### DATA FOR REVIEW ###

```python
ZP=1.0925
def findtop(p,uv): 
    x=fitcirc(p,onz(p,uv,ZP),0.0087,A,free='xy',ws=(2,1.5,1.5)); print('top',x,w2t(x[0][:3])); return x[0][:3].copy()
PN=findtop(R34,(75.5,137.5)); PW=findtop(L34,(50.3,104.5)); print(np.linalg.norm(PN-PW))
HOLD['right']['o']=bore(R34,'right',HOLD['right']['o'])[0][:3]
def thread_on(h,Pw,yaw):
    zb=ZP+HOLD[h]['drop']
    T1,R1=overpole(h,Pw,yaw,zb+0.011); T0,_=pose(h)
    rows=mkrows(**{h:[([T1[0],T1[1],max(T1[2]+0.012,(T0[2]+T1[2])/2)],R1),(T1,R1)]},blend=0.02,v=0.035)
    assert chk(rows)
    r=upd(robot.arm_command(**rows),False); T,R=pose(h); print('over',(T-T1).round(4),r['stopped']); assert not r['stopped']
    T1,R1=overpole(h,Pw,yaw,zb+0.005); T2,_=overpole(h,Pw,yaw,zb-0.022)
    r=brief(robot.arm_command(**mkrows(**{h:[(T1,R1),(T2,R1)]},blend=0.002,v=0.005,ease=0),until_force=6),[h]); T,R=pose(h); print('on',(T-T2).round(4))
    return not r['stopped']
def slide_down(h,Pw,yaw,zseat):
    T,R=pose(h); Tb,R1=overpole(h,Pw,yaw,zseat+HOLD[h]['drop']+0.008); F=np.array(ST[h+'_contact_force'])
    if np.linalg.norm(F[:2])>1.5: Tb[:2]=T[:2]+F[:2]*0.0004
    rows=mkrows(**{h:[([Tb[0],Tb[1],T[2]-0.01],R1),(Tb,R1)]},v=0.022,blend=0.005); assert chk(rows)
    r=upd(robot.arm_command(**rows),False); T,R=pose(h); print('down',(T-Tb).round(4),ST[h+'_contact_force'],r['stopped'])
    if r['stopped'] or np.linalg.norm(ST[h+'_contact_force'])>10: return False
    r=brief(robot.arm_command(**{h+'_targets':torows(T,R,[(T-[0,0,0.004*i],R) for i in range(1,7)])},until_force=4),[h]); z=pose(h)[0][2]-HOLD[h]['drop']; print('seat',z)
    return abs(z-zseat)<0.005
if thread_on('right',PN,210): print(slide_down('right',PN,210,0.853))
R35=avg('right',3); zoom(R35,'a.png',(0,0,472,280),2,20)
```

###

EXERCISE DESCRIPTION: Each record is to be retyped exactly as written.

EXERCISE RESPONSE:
```python
ZP=1.0925
def findtop(p,uv): 
    x=fitcirc(p,onz(p,uv,ZP),0.0087,A,free='xy',ws=(2,1.5,1.5)); print('top',x,w2t(x[0][:3])); return x[0][:3].copy()
PN=findtop(R34,(75.5,137.5)); PW=findtop(L34,(50.3,104.5)); print(np.linalg.norm(PN-PW))
HOLD['right']['o']=bore(R34,'right',HOLD['right']['o'])[0][:3]
def thread_on(h,Pw,yaw):
    zb=ZP+HOLD[h]['drop']
    T1,R1=overpole(h,Pw,yaw,zb+0.011); T0,_=pose(h)
    rows=mkrows(**{h:[([T1[0],T1[1],max(T1[2]+0.012,(T0[2]+T1[2])/2)],R1),(T1,R1)]},blend=0.02,v=0.035)
    assert chk(rows)
    r=upd(robot.arm_command(**rows),False); T,R=pose(h); print('over',(T-T1).round(4),r['stopped']); assert not r['stopped']
    T1,R1=overpole(h,Pw,yaw,zb+0.005); T2,_=overpole(h,Pw,yaw,zb-0.022)
    r=brief(robot.arm_command(**mkrows(**{h:[(T1,R1),(T2,R1)]},blend=0.002,v=0.005,ease=0),until_force=6),[h]); T,R=pose(h); print('on',(T-T2).round(4))
    return not r['stopped']
def slide_down(h,Pw,yaw,zseat):
    T,R=pose(h); Tb,R1=overpole(h,Pw,yaw,zseat+HOLD[h]['drop']+0.008); F=np.array(ST[h+'_contact_force'])
    if np.linalg.norm(F[:2])>1.5: Tb[:2]=T[:2]+F[:2]*0.0004
    rows=mkrows(**{h:[([Tb[0],Tb[1],T[2]-0.01],R1),(Tb,R1)]},v=0.022,blend=0.005); assert chk(rows)
    r=upd(robot.arm_command(**rows),False); T,R=pose(h); print('down',(T-Tb).round(4),ST[h+'_contact_force'],r['stopped'])
    if r['stopped'] or np.linalg.norm(ST[h+'_contact_force'])>10: return False
    r=brief(robot.arm_command(**{h+'_targets':torows(T,R,[(T-[0,0,0.004*i],R) for i in range(1,7)])},until_force=4),[h]); z=pose(h)[0][2]-HOLD[h]['drop']; print('seat',z)
    return abs(z-zseat)<0.005
if thread_on('right',PN,210): print(slide_down('right',PN,210,0.853))
R35=avg('right',3); zoom(R35,'a.png',(0,0,472,280),2,20)
```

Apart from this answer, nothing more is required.